5. Use compassion. Bearing witness, being non-judgmental, sitting with intense feelings and acknowledging normal human reactions are important tools to keep the individual well and better able to handle the reactions and feelings they have.
6. All theoretical orientations are welcome. We all practice from different theoretical perspectives: psychodynamic, cognitive-behavioral, relational, mindfulness-based. All of these can be helpful. We also know how to ask people about experiences where they felt powerless, harmed, abandoned, mistreated, overwhelmed, or witnessed others’ suffering. But it is important we have language to discuss what we see, and that patients have some language to use as well. We do not need to be trauma specialists to provide excellent care to healthcare workers and others with moral distress coming to terms with how COVID has affected them.
7. Avoid saying “I know how you feel.” Psychotherapists can relate to some aspects of this. When healthcare systems put in place decisions we might otherwise not make, we may feel our efficacy is undermined by not being able to provide high quality or even adequate care. This can literally feel “demoralizing” to the individual. But here, it is important not to say you know what it is like to be trying to save someone dying from severe hypoxemia while others also need your attention, while at the same time being terrified of catching the virus. Instead, focus on reflecting and supporting, and encouraging people to debrief and connect with trusted colleagues who share their lived experience.

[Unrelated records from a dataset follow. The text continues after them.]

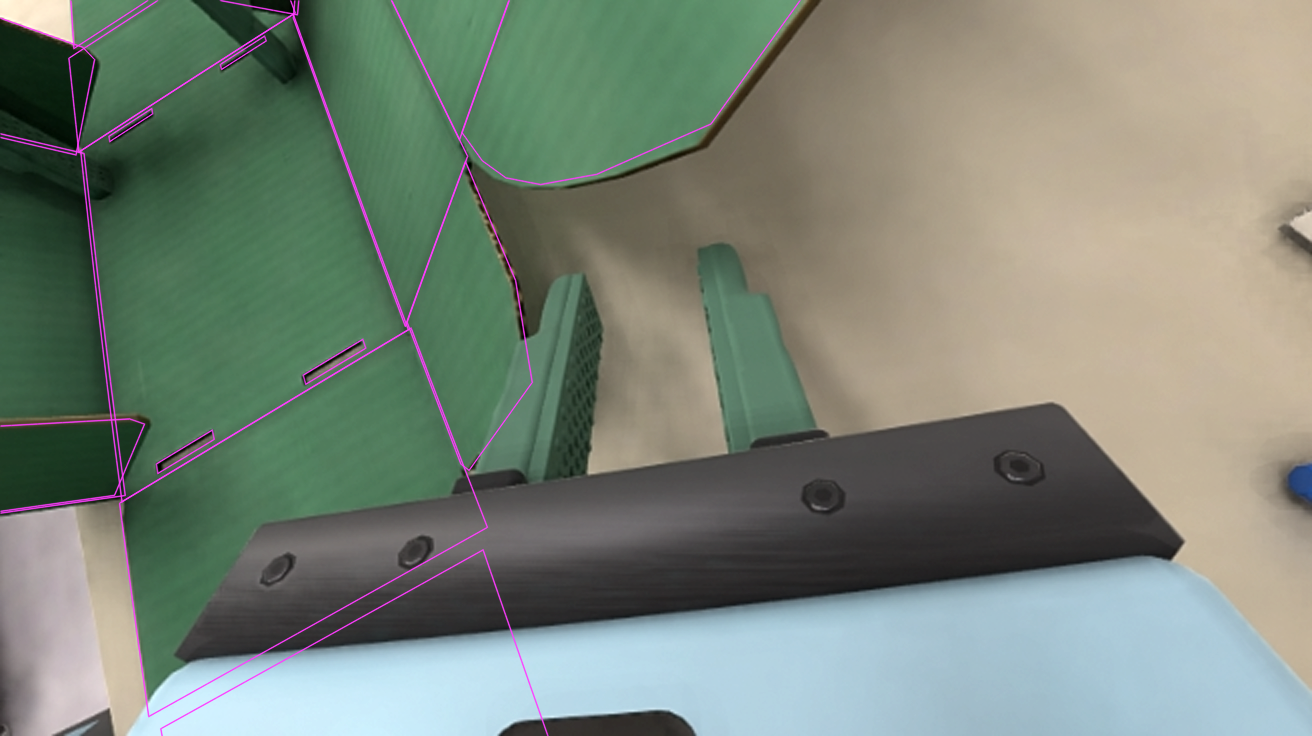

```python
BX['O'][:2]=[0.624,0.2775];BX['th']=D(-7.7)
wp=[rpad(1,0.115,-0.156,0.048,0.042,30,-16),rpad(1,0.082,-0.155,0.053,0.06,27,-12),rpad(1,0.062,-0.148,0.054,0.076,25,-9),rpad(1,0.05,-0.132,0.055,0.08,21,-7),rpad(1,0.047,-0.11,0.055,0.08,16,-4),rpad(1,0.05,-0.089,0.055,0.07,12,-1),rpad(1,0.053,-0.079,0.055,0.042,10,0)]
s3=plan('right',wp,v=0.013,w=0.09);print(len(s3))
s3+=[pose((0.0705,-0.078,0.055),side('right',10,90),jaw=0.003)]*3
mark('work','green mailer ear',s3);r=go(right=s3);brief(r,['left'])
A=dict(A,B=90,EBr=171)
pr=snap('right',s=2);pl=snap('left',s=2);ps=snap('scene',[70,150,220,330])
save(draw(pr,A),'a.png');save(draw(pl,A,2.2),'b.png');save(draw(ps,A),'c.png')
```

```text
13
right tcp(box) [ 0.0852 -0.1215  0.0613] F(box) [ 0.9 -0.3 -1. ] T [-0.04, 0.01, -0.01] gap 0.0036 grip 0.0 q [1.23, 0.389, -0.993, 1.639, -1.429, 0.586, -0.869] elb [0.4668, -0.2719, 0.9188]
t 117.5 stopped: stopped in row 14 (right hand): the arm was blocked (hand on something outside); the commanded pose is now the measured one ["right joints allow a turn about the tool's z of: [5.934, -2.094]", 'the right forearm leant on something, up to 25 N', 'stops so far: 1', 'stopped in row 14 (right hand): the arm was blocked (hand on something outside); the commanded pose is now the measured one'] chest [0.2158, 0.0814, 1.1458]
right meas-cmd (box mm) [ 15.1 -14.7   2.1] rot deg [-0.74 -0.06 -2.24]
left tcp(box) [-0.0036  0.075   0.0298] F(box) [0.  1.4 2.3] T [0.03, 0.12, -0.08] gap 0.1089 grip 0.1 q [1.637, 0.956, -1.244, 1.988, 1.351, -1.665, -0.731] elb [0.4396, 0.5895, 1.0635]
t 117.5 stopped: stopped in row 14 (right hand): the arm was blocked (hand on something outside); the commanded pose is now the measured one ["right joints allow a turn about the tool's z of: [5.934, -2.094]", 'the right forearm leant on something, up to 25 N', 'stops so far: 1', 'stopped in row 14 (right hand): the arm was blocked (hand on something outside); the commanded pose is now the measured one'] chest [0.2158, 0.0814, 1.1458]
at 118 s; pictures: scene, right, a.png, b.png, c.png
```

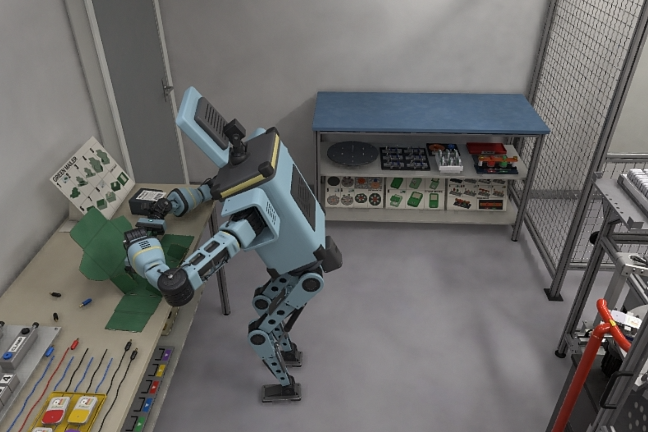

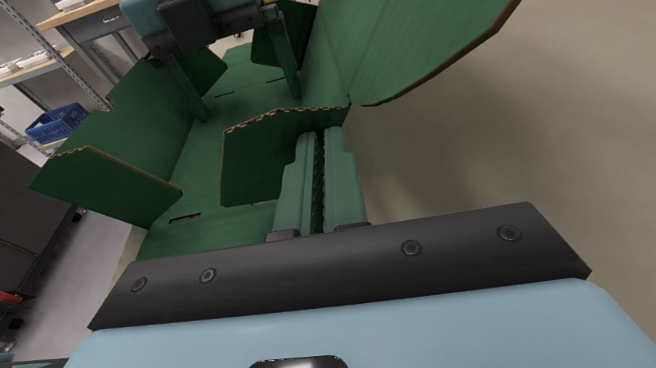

8. Make room for non COVID-related experiences as well. Healthcare workers seeking help in the coming months are not only about COVID — their lives bring context
Healthcare workers seeking help in the coming months are not only about COVID — their lives bring context. Some may come for psychotherapy for the same reasons many others will — to deal with general worry, sadness, questions about life and relationships, even to seek care for mental health concerns that predate COVID — so we can’t make assumptions that all will experience moral distress.
9. Pursue Purpose and Meaning. Finally, it is important to recognize that our work is not only about making someone feel better, though this is important. But to address moral distress we also need to make room for meaning-making and cultivating the sense of purpose that brought people to healthcare in the first place. Rachel found this by moving into the field of patient safety and quality improvement in health care. At Ariadne Labs, she works on developing solutions to improving healthcare delivery. She is completing a doctorate in Public Health, which will give her the ability to improve the care of patients on a large scale. For some, being able to address the system and effect change in some way is very therapeutic, and attempts to change structures to prevent morally distressing situations in health care systems in the future can help people heal.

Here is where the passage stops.